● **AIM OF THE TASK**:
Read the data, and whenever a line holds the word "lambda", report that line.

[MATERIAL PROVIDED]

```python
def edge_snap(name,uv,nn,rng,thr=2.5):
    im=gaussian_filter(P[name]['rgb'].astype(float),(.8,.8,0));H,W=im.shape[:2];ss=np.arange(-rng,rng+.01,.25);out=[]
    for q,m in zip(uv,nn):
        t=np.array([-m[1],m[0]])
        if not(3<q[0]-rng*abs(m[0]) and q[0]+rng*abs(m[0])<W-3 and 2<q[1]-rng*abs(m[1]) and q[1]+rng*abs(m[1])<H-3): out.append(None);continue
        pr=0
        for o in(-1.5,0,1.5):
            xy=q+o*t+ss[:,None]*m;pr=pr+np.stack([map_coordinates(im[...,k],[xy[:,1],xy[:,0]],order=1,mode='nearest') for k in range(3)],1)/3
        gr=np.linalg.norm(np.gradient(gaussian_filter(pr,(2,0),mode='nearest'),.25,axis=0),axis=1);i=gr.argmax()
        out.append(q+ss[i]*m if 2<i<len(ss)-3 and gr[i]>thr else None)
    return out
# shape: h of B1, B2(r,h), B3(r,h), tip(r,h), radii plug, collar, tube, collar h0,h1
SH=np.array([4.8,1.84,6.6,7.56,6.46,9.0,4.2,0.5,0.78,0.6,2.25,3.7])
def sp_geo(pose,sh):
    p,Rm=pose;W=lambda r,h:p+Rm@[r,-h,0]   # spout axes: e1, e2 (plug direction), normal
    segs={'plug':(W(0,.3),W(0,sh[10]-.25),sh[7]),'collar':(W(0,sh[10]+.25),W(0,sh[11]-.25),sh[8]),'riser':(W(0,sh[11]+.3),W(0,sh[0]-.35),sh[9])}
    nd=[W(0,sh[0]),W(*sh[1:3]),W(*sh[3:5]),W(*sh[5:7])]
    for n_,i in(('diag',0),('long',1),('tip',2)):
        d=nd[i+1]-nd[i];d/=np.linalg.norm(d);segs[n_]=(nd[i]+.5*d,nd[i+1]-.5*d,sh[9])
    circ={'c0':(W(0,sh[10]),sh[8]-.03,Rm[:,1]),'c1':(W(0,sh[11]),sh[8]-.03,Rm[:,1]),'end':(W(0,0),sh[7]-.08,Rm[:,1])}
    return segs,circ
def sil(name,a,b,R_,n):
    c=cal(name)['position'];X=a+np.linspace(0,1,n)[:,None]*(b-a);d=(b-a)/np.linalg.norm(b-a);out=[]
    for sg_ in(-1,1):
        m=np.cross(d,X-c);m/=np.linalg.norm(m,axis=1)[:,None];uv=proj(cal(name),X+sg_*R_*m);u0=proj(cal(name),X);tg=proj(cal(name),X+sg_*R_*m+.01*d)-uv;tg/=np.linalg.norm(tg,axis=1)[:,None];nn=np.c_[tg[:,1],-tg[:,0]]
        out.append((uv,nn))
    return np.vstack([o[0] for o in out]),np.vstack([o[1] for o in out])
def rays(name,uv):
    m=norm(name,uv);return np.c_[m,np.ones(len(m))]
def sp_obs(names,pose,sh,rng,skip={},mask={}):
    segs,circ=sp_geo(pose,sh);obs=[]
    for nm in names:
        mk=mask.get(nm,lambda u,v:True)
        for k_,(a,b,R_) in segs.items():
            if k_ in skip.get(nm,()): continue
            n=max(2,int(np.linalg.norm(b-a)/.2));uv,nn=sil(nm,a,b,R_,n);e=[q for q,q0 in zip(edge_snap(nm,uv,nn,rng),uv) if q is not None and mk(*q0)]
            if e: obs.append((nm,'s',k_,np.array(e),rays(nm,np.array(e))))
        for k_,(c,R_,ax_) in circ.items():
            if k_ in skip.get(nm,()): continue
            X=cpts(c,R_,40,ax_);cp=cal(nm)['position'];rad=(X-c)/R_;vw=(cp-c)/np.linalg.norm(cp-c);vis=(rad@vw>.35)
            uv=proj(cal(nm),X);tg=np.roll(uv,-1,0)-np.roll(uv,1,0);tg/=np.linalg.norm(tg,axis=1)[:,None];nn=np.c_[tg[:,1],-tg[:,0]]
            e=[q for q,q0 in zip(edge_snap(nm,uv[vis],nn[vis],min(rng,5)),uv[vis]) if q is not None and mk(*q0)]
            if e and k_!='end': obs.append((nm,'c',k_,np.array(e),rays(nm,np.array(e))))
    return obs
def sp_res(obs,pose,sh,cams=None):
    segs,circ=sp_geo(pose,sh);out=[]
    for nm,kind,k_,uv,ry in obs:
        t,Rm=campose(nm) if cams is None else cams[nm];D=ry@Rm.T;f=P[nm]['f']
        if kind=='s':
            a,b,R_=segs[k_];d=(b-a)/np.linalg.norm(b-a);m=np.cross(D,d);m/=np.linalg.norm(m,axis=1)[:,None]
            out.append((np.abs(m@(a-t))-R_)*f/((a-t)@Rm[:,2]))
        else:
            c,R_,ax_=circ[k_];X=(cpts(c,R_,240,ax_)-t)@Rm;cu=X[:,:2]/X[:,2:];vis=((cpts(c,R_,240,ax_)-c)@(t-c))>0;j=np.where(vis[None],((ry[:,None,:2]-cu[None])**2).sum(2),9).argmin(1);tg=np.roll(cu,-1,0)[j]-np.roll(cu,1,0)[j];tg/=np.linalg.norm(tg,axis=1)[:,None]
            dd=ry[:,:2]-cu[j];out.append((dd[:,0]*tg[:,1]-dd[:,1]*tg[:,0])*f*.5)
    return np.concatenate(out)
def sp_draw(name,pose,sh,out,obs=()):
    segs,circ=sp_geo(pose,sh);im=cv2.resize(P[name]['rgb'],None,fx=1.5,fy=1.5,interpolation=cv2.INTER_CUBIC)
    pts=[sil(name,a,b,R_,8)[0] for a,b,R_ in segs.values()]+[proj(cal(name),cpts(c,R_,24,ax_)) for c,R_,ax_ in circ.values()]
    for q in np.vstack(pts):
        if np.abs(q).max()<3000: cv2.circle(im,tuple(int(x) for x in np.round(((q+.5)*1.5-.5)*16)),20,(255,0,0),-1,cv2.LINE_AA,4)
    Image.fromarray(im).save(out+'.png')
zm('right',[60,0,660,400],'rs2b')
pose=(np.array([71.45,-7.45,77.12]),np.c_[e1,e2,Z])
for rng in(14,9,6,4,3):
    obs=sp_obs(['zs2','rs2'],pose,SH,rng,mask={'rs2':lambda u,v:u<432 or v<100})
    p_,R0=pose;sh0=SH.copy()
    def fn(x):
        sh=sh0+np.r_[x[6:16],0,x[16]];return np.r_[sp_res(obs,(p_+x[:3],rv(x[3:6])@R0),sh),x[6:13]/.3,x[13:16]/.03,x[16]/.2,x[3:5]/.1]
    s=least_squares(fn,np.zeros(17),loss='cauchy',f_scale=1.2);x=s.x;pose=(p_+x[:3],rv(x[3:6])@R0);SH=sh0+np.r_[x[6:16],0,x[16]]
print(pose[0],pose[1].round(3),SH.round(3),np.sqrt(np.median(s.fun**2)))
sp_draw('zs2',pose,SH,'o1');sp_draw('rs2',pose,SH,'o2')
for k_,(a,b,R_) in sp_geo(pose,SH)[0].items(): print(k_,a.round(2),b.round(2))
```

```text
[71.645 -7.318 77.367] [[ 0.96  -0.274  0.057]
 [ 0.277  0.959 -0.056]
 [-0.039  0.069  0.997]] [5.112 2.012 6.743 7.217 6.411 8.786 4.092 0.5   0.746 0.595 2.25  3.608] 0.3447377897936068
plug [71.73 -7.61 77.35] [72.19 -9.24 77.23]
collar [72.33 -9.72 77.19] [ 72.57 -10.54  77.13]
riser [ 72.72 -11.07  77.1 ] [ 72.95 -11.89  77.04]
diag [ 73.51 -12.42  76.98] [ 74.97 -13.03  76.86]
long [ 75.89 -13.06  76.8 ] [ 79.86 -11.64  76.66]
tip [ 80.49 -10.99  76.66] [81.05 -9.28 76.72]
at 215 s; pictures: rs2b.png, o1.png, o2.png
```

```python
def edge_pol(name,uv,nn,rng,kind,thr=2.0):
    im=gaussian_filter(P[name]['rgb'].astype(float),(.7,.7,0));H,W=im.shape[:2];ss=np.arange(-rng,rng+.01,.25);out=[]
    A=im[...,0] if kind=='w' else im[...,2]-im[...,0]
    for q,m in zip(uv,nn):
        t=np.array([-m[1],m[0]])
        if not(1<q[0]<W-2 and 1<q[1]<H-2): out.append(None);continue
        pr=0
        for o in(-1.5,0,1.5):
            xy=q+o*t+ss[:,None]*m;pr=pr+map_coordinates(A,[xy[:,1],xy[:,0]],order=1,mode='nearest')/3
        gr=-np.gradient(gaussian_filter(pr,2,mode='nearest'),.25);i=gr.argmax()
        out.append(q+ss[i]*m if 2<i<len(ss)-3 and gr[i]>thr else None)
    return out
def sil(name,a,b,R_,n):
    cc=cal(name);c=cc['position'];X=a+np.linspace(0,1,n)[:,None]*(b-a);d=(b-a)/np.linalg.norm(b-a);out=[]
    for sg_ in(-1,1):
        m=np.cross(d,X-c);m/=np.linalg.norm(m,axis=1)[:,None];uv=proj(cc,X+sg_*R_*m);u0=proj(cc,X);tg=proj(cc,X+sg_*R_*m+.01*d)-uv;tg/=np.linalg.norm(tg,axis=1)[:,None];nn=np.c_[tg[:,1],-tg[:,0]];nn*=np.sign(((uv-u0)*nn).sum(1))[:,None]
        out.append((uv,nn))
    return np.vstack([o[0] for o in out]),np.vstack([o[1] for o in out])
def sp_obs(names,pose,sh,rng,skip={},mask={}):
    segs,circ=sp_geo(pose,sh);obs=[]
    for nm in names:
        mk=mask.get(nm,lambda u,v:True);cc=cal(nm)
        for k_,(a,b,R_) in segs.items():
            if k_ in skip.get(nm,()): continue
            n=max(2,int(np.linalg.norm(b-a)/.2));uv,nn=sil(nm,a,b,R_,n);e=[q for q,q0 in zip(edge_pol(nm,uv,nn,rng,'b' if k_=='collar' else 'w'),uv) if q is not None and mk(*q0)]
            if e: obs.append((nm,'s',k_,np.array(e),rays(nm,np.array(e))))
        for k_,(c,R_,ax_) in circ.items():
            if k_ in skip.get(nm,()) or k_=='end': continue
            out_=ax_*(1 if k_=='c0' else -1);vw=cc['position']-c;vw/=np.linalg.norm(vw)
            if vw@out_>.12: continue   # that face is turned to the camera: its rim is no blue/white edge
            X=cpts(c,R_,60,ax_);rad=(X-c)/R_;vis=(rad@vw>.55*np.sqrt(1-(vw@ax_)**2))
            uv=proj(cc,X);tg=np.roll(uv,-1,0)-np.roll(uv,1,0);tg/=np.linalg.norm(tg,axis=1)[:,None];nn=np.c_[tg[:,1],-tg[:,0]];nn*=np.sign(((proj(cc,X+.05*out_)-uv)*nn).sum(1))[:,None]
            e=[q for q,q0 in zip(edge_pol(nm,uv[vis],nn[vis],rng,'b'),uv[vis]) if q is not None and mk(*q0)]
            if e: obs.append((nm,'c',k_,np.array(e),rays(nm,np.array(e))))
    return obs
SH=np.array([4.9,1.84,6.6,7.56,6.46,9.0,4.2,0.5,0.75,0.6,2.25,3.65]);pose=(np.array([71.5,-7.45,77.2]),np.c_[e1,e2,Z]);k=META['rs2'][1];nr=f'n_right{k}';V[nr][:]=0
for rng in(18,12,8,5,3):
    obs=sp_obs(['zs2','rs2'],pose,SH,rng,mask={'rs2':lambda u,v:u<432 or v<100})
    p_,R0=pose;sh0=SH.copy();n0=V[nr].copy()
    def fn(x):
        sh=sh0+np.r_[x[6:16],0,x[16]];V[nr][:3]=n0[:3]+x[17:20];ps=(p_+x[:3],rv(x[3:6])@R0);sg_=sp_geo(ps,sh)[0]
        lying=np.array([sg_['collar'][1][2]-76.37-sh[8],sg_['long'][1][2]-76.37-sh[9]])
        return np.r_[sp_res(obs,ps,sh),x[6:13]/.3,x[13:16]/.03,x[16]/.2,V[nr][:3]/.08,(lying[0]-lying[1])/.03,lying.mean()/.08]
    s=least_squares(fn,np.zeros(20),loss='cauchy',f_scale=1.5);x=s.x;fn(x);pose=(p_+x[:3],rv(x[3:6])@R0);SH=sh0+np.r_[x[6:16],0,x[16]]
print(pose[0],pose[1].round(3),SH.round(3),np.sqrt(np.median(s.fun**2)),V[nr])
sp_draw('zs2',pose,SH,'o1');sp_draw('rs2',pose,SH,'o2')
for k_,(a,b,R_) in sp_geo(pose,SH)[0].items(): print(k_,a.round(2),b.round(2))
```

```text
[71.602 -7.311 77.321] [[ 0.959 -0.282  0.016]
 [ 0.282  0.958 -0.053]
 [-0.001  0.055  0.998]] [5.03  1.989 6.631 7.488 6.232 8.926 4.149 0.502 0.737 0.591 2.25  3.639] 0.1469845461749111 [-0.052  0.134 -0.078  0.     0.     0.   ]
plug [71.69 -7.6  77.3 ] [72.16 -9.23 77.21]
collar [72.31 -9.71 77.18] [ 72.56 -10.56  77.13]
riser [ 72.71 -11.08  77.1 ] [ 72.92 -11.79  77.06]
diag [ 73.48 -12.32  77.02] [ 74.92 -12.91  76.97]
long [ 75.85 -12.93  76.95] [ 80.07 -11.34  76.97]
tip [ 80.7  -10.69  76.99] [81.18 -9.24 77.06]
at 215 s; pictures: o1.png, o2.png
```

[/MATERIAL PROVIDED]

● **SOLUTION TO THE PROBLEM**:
    p,Rm=pose;W=lambda r,h:p+Rm@[r,-h,0]   # spout axes: e1, e2 (plug direction), normal
        mk=mask.get(nm,lambda u,v:True)
    obs=sp_obs(['zs2','rs2'],pose,SH,rng,mask={'rs2':lambda u,v:u<432 or v<100})
        mk=mask.get(nm,lambda u,v:True);cc=cal(nm)
    obs=sp_obs(['zs2','rs2'],pose,SH,rng,mask={'rs2':lambda u,v:u<432 or v<100})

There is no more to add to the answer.